L.W. brings a section 1983 claim, arguing that Georgia's failure to provide sufficient private nursing services to correct or ameliorate his condition violates the Medicaid Act. His complaint alleges violations of several sections of the Act, including section 1396a(a)(8), which guarantees eligible individuals the opportunity to apply for and receive Medicaid services. 42 U.S.C. § 1396a(a)(8). We have long recognized that section 1983 creates a private right of action to enforce section 1396a(a)(8).1 Doe v. Chiles, 136 F.3d 709, 719 (11th Cir. 1998). Many of our sister circuits also endorse this type of claim. See, e.g., Bryson v. Shumway, 308 F.3d 79, 88–89 (1st Cir. 2002); Sabree ex rel. Sabree v. Richman, 367 F.3d 180, 183 (3d Cir. 2004); Romano v. Greenstein, 721 F.3d 373, 377 (5th Cir. 2013); Waskul v. Washtenaw Cnty. Cmty. Mental Health, 979 F.3d 426, 448 (6th Cir. 2020).
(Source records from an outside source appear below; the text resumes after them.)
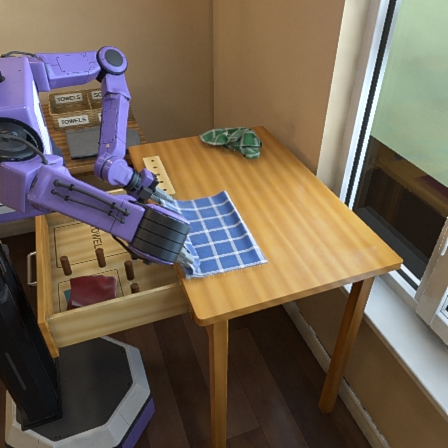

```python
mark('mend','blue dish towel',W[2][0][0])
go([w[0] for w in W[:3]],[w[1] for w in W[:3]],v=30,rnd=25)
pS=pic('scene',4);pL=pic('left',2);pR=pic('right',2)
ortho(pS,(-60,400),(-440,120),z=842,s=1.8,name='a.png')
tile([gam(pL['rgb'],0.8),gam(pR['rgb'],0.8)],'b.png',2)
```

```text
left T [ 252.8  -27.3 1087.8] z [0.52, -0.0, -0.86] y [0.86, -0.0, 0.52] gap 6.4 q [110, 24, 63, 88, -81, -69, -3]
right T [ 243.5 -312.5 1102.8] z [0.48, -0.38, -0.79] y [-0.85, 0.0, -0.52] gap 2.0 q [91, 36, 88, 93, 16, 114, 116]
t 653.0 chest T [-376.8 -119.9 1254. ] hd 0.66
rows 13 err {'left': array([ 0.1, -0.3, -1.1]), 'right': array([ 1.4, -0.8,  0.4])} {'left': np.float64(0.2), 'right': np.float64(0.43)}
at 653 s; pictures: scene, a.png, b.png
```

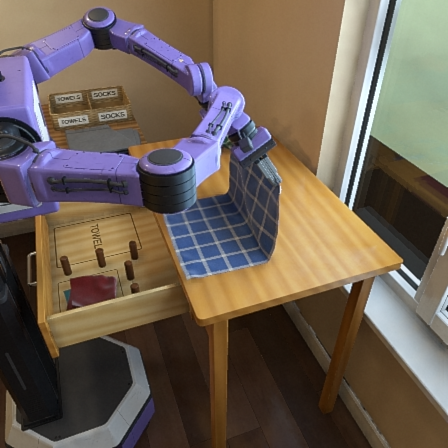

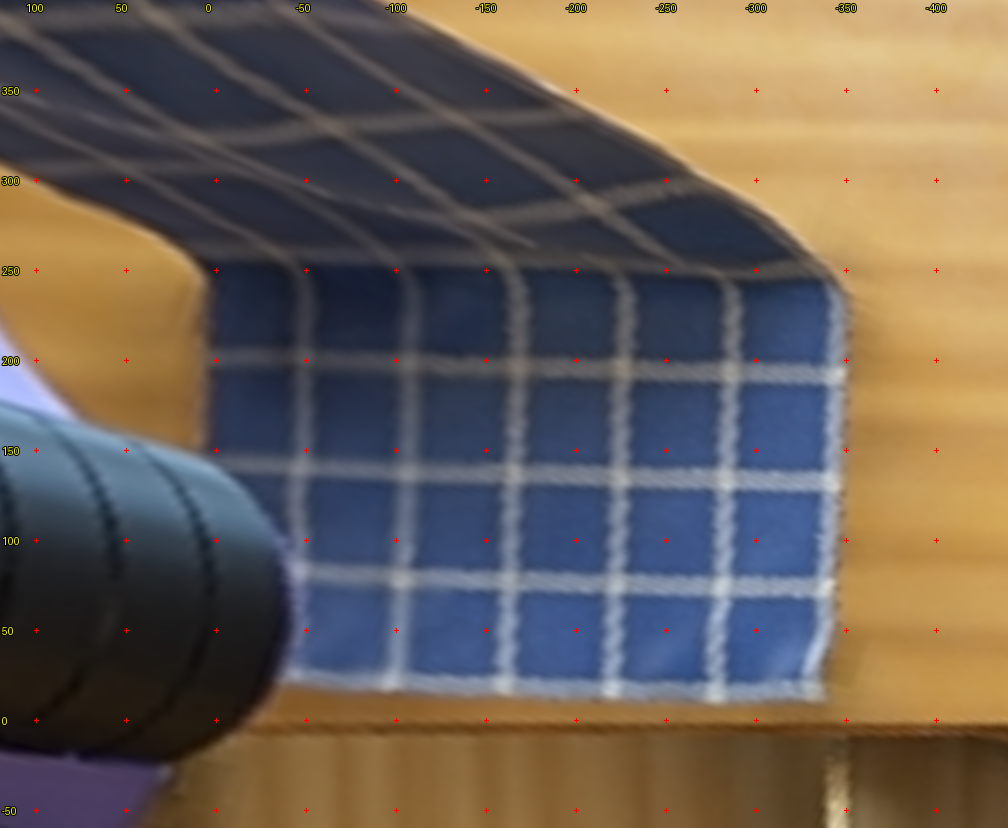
We set out the standard for assessing the type of claim that L.W. raises in Moore ex rel. Moore v. Reese, 637 F.3d 1220, 1257 (11th Cir. 2011). There, we evaluated Georgia's scheme for determining how many hours of private nursing care are medically necessary for individual Medicaid patients. We held that “the state may limit required private duty nursing services based upon a medical expert's opinion” so long as the limitations “do not discriminate on the basis of diagnosis, type of illness, or condition” and “the services provided are sufficient in amount and duration to reasonably achieve the purpose” of correcting or ameliorating the patient's condition. Id. (citation modified). Importantly, we instructed that “[w]hen a state Medicaid agency has exceeded the bounds of its authority by adopting an unreasonable definition of medical necessity or by failing to ensure that a required service is sufficient in amount, duration, and scope to reasonably achieve its purpose, aggrieved Medicaid recipients have recourse in the courts.” Id. at 1259 (citing 42 C.F.R. § 440.230(c), (d)) (citation modified). Ultimately, where “[t]he record presents material issues of fact over what amount of private duty nursing hours are medically necessary,” both sides can present evidence, “and the factfinder at trial will decide.” Id. at 1258.
A preliminary injunction is an appropriate remedy when the moving party establishes that: “(1) it has a substantial likelihood of success on the merits; (2) it will suffer an irreparable injury unless the injunction is granted; (3) the harm from the threatened injury outweighs the harm the injunction would cause the opposing party; and (4) the injunction would not be adverse to the public interest.” Gonzalez, 978 F.3d at 1270–71 (citation modified). “The third and fourth factors merge when, as here, the government is the opposing party.” Id. at 1271 (citation modified).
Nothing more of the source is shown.